Final Part - Sri Ramana Paravidyopanishad By Lakshman Sarma

When one has learned to love the company of sages, why all these rules of discipline? When a pleasant cool southern breeze is blowing, what need is there for a fan?

Fever is overcome by the cool light of the moon; want by the wish-yielding tree; and sin by the holy Ganges. Those three – fever and want and sin – all flee at the august sight of the peerless sage.

Holy rivers, which are only water, and idols, which are made of stone and clay, are not as mighty as the sages are. For while they make one pure in the course of countless days, the sage’s eye by a mere glance purifies at once.

Bathing in the Ganges removes the sins of man, not the sinner in him. But association with a sage destroys the sinner also. There is nothing so powerful to purify the mind as association with a sage.

The sage’s greatness is further set forth as follows.

He is the conqueror of death, of the demon of three cities, of cupid, and of the demon Naraka. He is the Self of all the great gods, and all alike worship only him.

How he is the killer of the demon Tripura and of the demon Naraka is explained next.

Since it is through him that the three bodies [encompassing the Self] exist, he is therefore the killer of Tripura. Because he has put an end to the ego, he is therefore also the killer of Naraka.

The three bodies are the gross, subtle and causal, already stated. Naraka is the personification of the ego.

Since in the Gita Bhagavan Krishna himself says, ‘I myself am the sage,’ it therefore follows that there is none equal to or greater than he. His greatness is immeasurable.

Since the sage is God himself, his teachings are of the highest authority. Thereafter, and by his words alone, the Upanishads also have authority.

Since the Guru, if he is a sage, is the second form of God’s grace, the aspirant practising devotion to him [as to God], will reach his goal.

Divine grace has three forms in three stages: first as God, then as Guru and finally as the real Self. The above verse is based upon this ancient teaching, and was repeated by Bhagavan.

In the sage’s presence and even far away from him there is a mysterious power. Whoever is caught hold of by it will not be let go, but will surely be taken to the state of deliverance.

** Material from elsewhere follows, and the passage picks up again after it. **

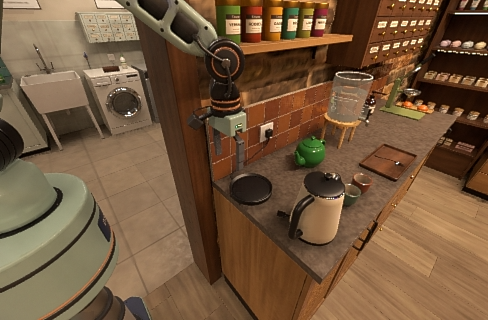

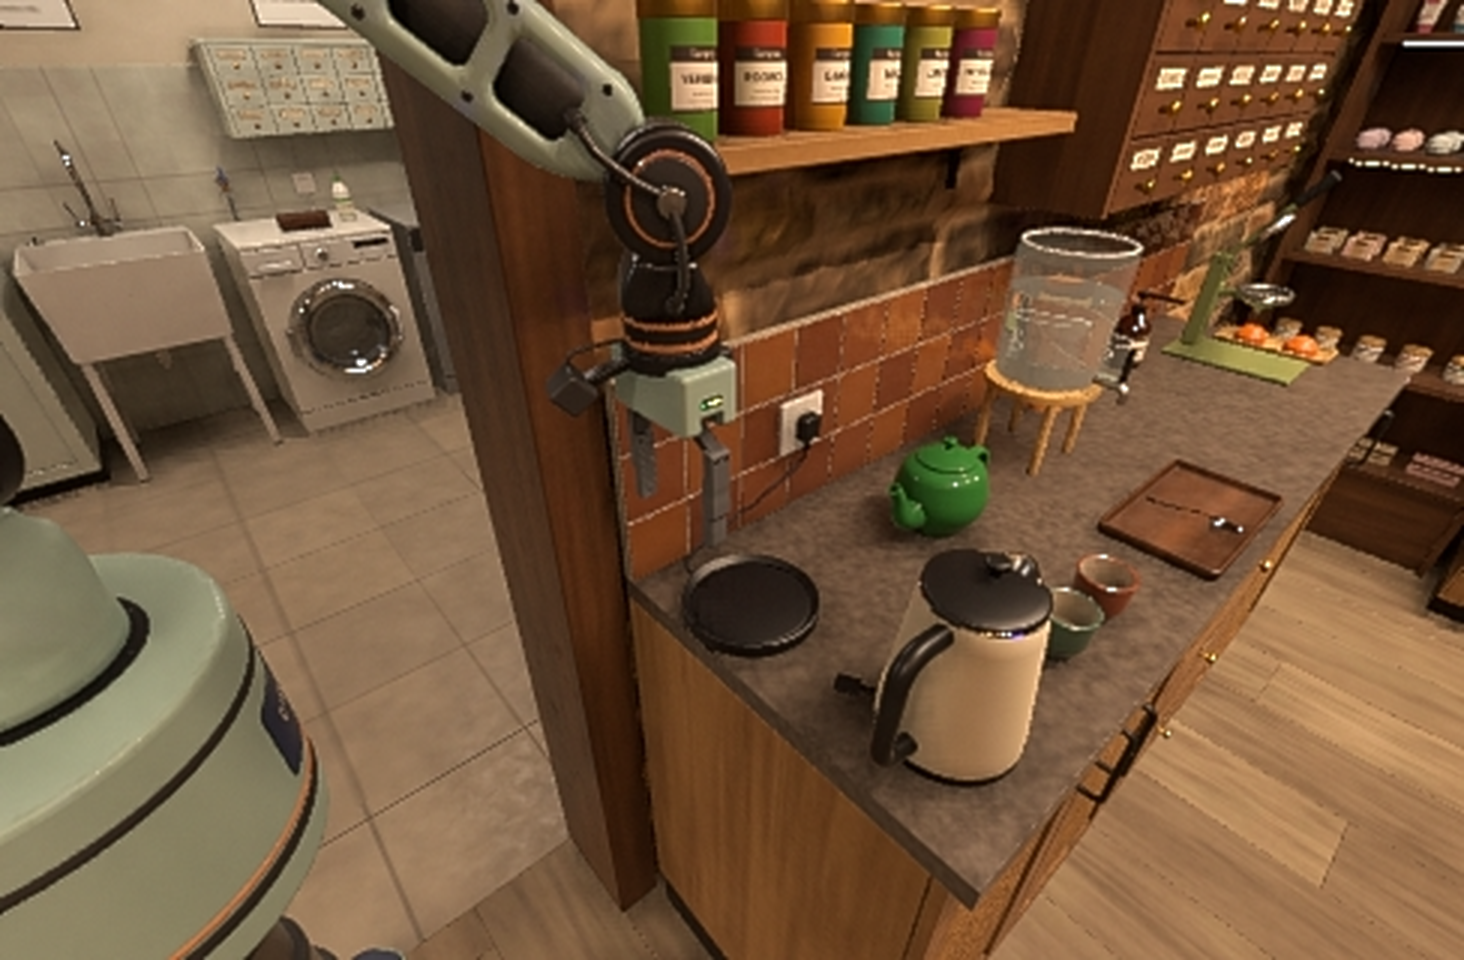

Therefore, those that are positively determined not to obtain deliverance, being greatly in love with samsara, should beware of sages!

The Guru has said, ‘Just as a fawn caught by a tiger becomes its food, so, if a good man is caught by the gracious look of the sage, he will surely attain the state in which the sage dwells.’

Being outside he [the Guru] turns the mind of the sadhaka inwards and from inside he pulls the mind into the Heart and then fixes him, by his power, in the supreme state.

That supreme state of the sage transcends both words and intellect. What has been set forth here is just a little, which has been vouchsafed by the sages for the sadhaka.

Thus has been expounded the natural state of the Self, along with the means of attainment [sadhana]. Hereafter is set forth the essence of the teachings for reflection by sadhakas.

The remainder of the work sets forth Bhagavan’s own commentary on the first benedictory verse of the Forty Verses.

Every creature is aware of its own spectacle, the world, and its seer, himself. He understands these two as real in their own right. This delusion is the cause for its samsara.

If the two were real in their own right, they would appear continuously. How can something that appears at some times and does not appear at other times be real?

This pair [the world appearance and the one who sees it] shines in dream and waking only by the functioning of the mind. In deep sleep both of them fail to shine. Therefore both of them are mental.

That into which the mind goes into latency and wherefrom it rises again is alone real. That one, being without settings and risings, is real in its own right, and is the home of deliverance for the aspirant.

That reality named Brahman, which is only one without a second and complete in itself, is the giver of existence to the whole world. It also gives the light of consciousness to the whole mind, which in itself lacks consciousness.

That itself dwells in the Heart of all creatures as one’s own Self, like a witness without thoughts, unrelated to anything. But that one is concealed during the outward-turned state of the mind by the false appearance of the world, which is a manifestation of the mind.

Therefore, due to illusion, no one in the world knows this real Self. Being persuaded that the gross body is itself the Self, one wanders through innumerable lives, suffering unhappiness.

This world must be discovered to be the supreme, who is the real Self, by extinction of the mind. Then the pure real Self will shine unhindered, as he really is, as the sole reality, Brahman.

If and when one makes efforts for deliverance, equipped with discrimination and detachment, following the means taught by the holy Guru, one becomes free from the bondage of samsara by attaining birth in one’s own source, Brahman.

By turning one’s thought-free mind inwards and diving into the Heart in the quest of one’s own real Self, by becoming free from delusion by the extinction of the ego-mind, one attains the state of deliverance. Such a one is a sage.

The following is the concluding verse.

To that supreme one, the Self in all creatures, which became our Guru, Sri Ramana, let there be thousands of namaskarams until there comes about the extinction of the ego.